Taxpayers received letters for each round of EIPs but often failed to give them to their tax professionals, Laubscher said, adding, “I’m not sure that these CTC payments would be different.”
Know Thy Client
The IRS is automatically issuing advance CTC payments to eligible taxpayers, but there are a variety of reasons why a taxpayer would prefer to opt out of receiving the payments now, practitioners say.
Some taxpayers will have had substantial changes in income between 2020 and 2021, such that they’ll end up having to pay back some of the CTC. Tax professionals also noted that advance payments could be particularly problematic for divorced parents who take turns claiming their shared children as dependents in alternating years. If one parent claimed the children in 2020, the IRS system will likely designate that same parent to receive the advance payments in 2021, at odds with the divorce settlement, and further complicated by the fact that both parents must opt out separately.
Pon described another client who is on an installment plan with the IRS to pay back taxes, which he typically uses his refund for each year, and so he’s advised that client to opt out. Some taxpayers also simply prefer to receive a larger refund at the end of each filing season, tax professionals said.
Laubscher added that if a taxpayer’s bank account information has changed since 2020, that could make it harder to track down where payments are deposited and accounted for.
“In preparing for the upcoming tax season, we’ve got to follow up with the people we think need to opt out,” Pon said.
Opting Out
The Biden administration anticipates 39 million families will be enrolled in the advance payment process by the end of 2021. An additional 1 million families who would otherwise be receiving those payments had opted out by the deadline for the first round of payments, a senior administration official said July 14.

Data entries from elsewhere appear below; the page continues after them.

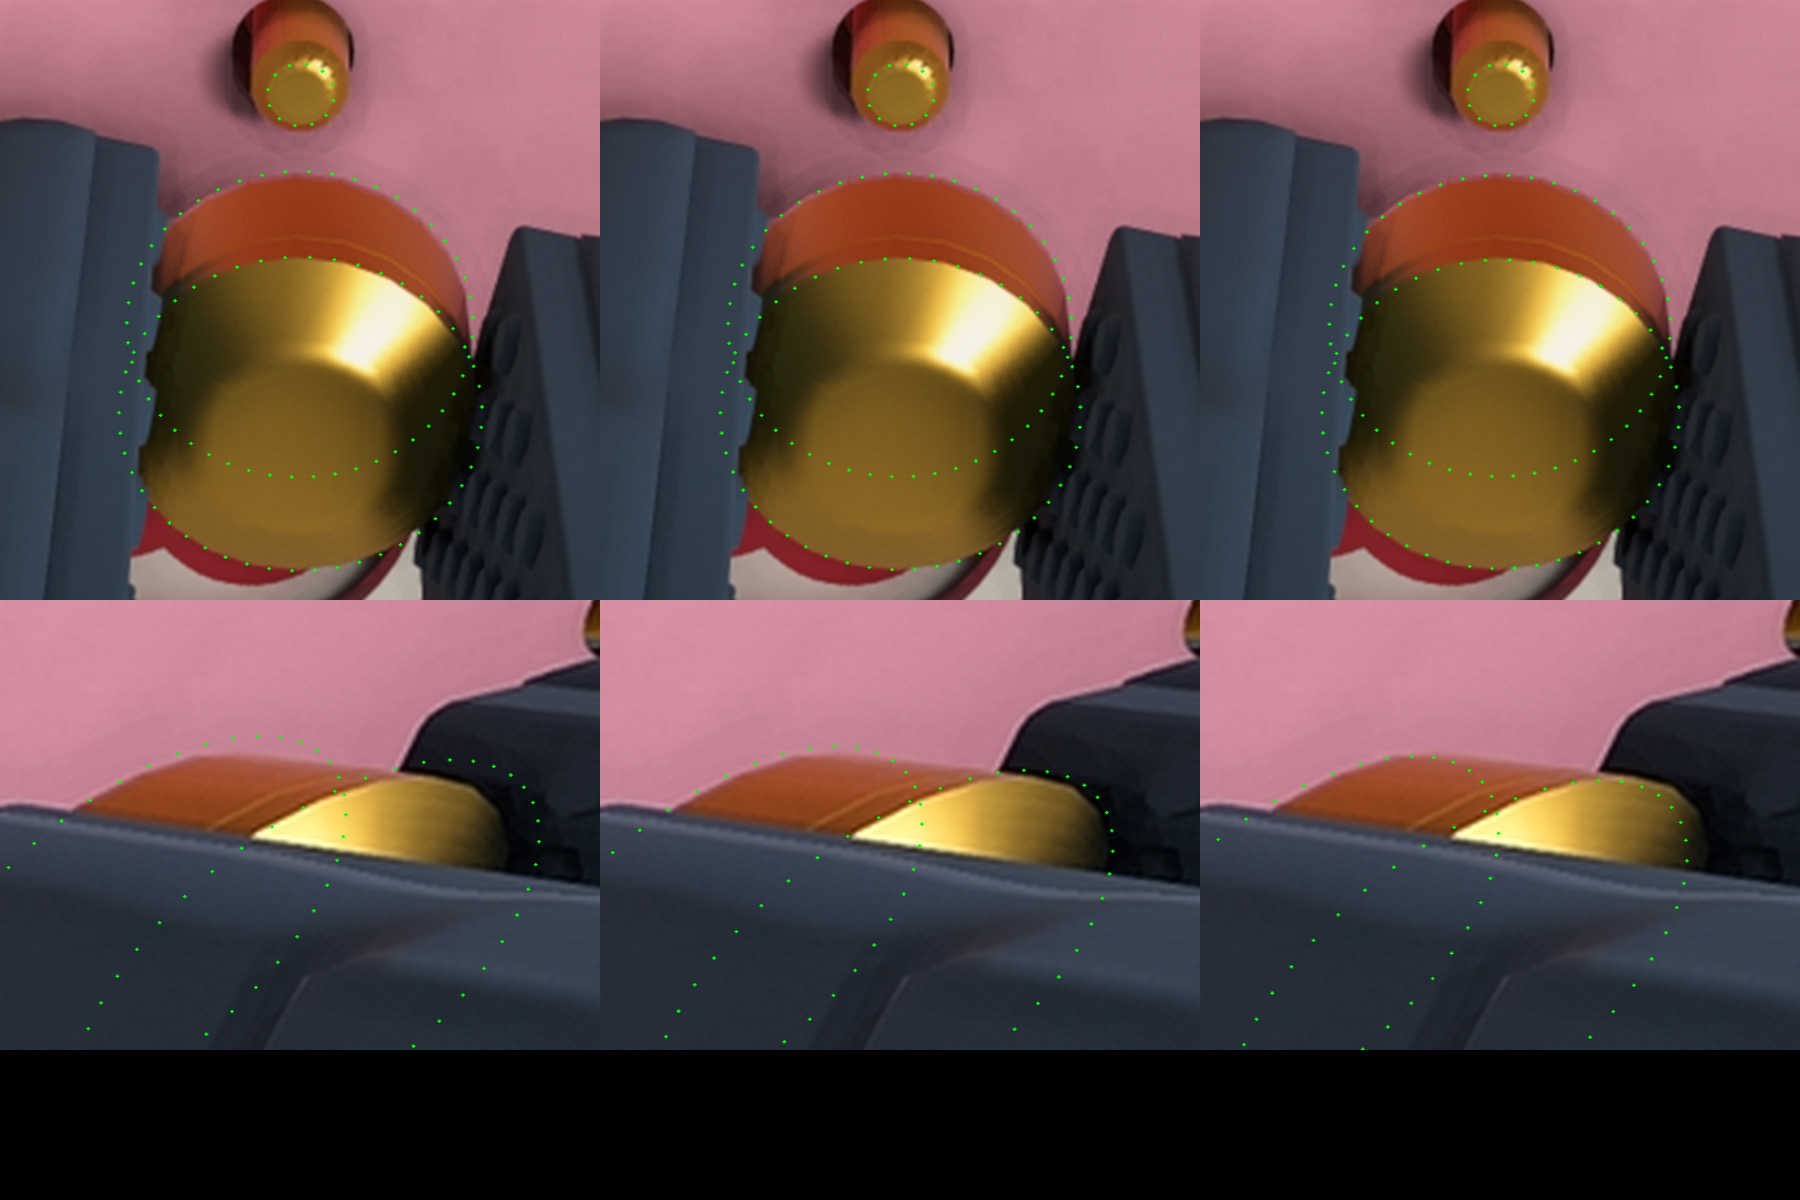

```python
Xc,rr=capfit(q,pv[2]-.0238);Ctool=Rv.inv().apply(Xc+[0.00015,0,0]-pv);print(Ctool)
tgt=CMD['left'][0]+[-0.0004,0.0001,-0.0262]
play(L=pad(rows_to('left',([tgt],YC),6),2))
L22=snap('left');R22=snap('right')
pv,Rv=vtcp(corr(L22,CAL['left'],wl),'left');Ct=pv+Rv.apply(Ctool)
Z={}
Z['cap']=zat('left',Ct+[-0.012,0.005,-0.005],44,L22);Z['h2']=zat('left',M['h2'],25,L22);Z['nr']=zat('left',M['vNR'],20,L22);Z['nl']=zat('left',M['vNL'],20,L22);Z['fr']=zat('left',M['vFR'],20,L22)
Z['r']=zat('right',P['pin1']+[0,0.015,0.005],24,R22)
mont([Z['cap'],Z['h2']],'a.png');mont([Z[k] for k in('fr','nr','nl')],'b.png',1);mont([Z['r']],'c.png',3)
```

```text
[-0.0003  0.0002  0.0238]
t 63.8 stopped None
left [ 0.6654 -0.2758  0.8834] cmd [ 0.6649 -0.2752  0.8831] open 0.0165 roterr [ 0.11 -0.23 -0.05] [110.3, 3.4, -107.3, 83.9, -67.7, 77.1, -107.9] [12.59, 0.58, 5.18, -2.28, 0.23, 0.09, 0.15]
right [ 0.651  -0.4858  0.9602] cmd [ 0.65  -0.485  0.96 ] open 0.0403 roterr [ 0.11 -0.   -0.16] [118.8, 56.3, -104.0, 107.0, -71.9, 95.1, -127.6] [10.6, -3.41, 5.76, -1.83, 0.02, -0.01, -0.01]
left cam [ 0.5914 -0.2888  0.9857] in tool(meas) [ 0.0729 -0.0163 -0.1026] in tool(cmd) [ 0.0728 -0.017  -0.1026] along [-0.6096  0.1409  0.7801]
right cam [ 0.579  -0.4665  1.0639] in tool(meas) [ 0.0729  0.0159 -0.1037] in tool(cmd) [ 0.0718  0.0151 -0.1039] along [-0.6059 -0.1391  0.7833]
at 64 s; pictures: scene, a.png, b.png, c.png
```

Amy Miller of the AICPA said during a separate panel at the conference that the IRS is doing all that it reasonably can to keep the public informed about the advance CTC payments. For instance, the IRS has online portals for unenrolling from the advance payments and for enrolling nonfilers in the program and has an online tool to determine CTC eligibility.
The IRS portal for unenrolling provides taxpayers with two choices for opting out: They can use their existing IRS online account, if they have one, or they can use an application called ID.me, which confirms an individual’s identity in a multistep process that includes directing the taxpayer to take a selfie with their cellphone’s camera and digitally compare it with the image on their driver’s license.
For some, that process has been straightforward enough. Jeffrey Porter of Porter & Associates CPAs in Huntington, West Virginia, relayed that none of his clients have voiced any difficulties, and his own daughter and her husband were able to unenroll in just a few minutes.
But that experience hasn’t been universal. “I understand you need an advanced degree in mathematics or computer science in order to work your way through that website,” Brosi said. Pon similarly warned that taxpayers should budget at least an hour to unenroll from the CTC payments.
Miller cautioned that despite the government’s efforts at public awareness, the burden of helping taxpayers navigate the advance payments and whether to unenroll ultimately falls on tax practitioners. The government is “absolutely relying on tax preparers to guide taxpayers in the opt-out process,” she said.